Defining community is relevant to many of us, pandemic or not: Nearly 8 percent of people globally move every year, and 21 percent move at least once every five years.

Last summer, I was one of those people. On our very first day here in McMinnville, Oregon, last July, I went with my husband and our kids to one of the local grocery stores. I stopped to scan the bulletin board and saw a flyer calling for speaker applications for TEDxMcMinnville, due that night. I dashed back to our AirBnB and tapped out my application, and was thrilled to be accepted a few weeks later.
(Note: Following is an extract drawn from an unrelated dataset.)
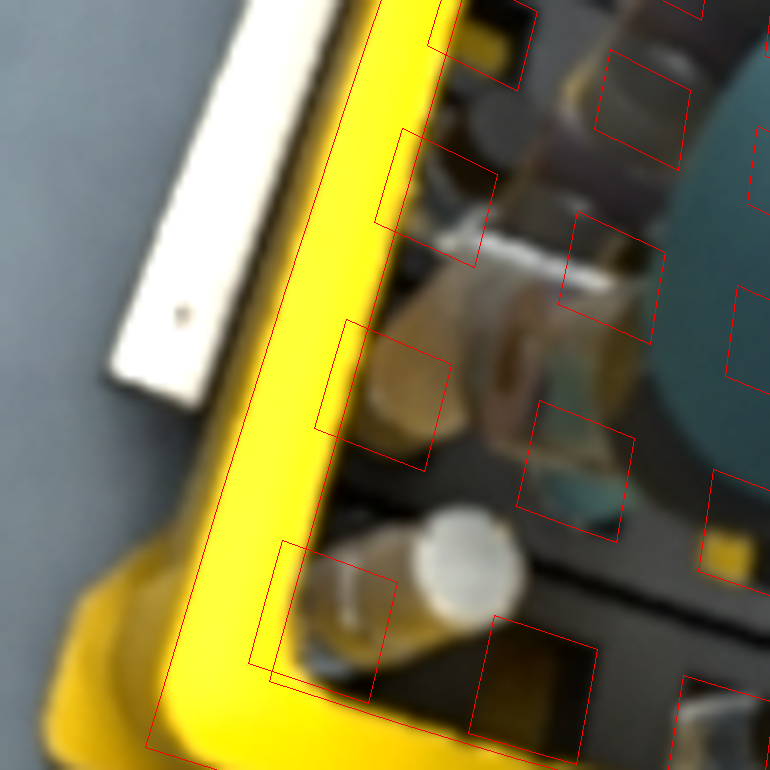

As preparations got underway, it quickly became clear to me that the real prize of participating was not the chance to stand on that round red carpet, but to get to know my new hometown. The TEDx committee, including leaders from across the city, convened the speaker cohort early and often, and encouraged us to get together in between our official gatherings. I got to know my fellow speakers not through idle small talk at school pickup (though I crave that now), but through their “ideas worth spreading,” as TED’s tagline goes.

I get energy from serendipitous encounters underpinned by a shared sense of place.

Soon, I began seeing my new friends around town—at our kids’ soccer games, at the grocery store—which I’ve come to realize is important to me for feeling at home, and I’m missing terribly in our current state of lockdown: I get energy from serendipitous encounters underpinned by a shared sense of place.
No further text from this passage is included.